March 29, 2005

Return to the Hog Pen Road

The Hog Pen Road is writ large in the archives somewhere, I believe, but I'm too lazy to look, and too prideful to recycle. So a revisit is in order.

About 200 yards down the dirt road in front of our farm house the Hog Pen Road cut a swath through the swamps. It wasn't really a road, of course. Just an earthen dike backhoed through the middle of a primordial swamp. Barely wide enough to support the Ranchero, I'm sure a Suburban would have slid into the quicksands. A queasy ride on a dry day, it was a nightmare on a muddy one.

This swamp was the headwaters, the springs, that ran downhill a few hundred feet to the south to form what was known as Lake Number One at Griffin Lakes. This was a natural lake, if such it could be called. Cedar stumps and cyprus and water moccasins were the order of the day, but it was great fishing for the intrepid.

Lake Number Two ran just south again. It was the first attempt to take advantage, in 1930's technology, of watersheds, gravity, and hydrology, to create a recreational lake. It failed, ultimately, due to water table issues, more snakes, stumps that would pop up at will. No sane soul would swim in that thing.

And so the visionary Griffin (I suppose) built a concrete spillway, and dug even farther south, and created Lake Number Three. Now this one was okay. Large enough to waterski in, although most folks came for the weekend or the week like second generation Okies to camp on the banks, bathe, wash clothes, and baptize in the algaefied waters. I myself attended several sunrise services at Easter there. Interestingly, Number Three was fed by springs on the southern end, which was where the garbage dump for the community was, and I suppose now that algae was the byproduct of some seriously fetid seepage. I'm surprised we didn't all die of cholera.

But back to the Hog Pen Road. When I say primordial I do not exaggerate.

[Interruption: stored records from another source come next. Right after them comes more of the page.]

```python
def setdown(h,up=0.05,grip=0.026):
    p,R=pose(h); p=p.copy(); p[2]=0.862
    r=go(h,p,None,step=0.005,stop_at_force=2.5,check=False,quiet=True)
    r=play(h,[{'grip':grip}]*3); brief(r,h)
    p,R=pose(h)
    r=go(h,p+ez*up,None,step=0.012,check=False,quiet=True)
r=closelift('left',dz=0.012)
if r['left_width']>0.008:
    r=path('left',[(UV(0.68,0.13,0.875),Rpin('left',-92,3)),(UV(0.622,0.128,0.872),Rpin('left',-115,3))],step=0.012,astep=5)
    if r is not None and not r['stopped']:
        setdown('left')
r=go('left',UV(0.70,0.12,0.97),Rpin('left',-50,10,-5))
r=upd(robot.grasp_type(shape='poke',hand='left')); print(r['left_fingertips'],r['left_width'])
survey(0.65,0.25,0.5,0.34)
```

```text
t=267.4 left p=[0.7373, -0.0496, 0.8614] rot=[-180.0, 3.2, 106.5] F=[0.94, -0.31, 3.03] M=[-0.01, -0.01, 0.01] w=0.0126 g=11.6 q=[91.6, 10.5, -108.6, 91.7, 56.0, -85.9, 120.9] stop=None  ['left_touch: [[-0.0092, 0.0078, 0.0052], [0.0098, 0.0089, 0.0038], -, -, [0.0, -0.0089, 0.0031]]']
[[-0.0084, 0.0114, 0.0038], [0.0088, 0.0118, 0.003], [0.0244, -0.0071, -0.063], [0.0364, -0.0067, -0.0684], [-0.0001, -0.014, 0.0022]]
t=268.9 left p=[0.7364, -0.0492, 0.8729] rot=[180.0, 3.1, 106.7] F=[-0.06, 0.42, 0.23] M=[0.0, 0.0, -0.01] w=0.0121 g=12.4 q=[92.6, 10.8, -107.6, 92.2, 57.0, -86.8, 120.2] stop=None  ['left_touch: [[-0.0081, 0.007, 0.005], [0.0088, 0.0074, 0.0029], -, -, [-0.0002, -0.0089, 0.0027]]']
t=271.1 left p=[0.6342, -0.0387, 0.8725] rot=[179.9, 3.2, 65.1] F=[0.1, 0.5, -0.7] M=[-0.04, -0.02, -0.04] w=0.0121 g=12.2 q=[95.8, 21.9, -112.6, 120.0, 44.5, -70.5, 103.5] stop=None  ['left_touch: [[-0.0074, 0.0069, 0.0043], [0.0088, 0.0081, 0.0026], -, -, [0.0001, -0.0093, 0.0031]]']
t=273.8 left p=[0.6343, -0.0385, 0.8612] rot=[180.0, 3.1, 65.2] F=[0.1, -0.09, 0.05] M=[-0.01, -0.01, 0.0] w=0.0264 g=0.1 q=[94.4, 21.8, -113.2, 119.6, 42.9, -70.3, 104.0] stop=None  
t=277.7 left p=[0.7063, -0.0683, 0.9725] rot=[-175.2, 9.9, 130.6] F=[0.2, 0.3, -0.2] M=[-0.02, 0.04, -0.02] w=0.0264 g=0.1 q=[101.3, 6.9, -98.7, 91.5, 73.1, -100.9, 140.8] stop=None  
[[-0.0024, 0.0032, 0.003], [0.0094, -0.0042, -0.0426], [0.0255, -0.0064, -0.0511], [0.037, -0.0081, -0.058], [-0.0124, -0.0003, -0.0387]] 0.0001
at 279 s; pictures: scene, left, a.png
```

Alligators and cottonmouths were the only denizens of note. Shorty Lamb told us gila monsters lived there, and went to great lengths to attest to their poisonous qualities, he having supposedly collected them in Texas, and we knew no better. To carry a cane pole down that dike, even with a Daisy pump, was whistling through the graveyard.

My brother and I hiked it a few times, but we were small, 9 and 7 maybe, and we knew if a gator got us our parents would never know what happened to us. It was mock bravery on our parts, but we did it a few times. We were Rat Patrollers.

A few years later my older siblings packed ten of us in a Beetle and made it from beginning to terminus, about 400 yards to Georgia 17, and that assuaged the fear a bit, but I dream about the Hog Pen Road to this day. And they ain't good dreams.

Post scriptum: and as far as metaphor goes, this is the best I can do.

Posted by Velociman at March 29, 2005 9:17 PM
Comments

Monkeyblogging.

Vman, you are either barking mad, or a sheer genius. Gila monsters and all.

Posted by: og at March 29, 2005 11:03 PM

I'm betting the Mutant is going to get jealous of the cute little monkey and rip him to shreds.

(Particularly since the monkey inspired post was well-written.)

Posted by: Key at March 29, 2005 11:13 PM

Is that monkey coming to Jekyll and is it gonna be dressed like that? It'd be so embarrassing if we showed up wearing the same outfit.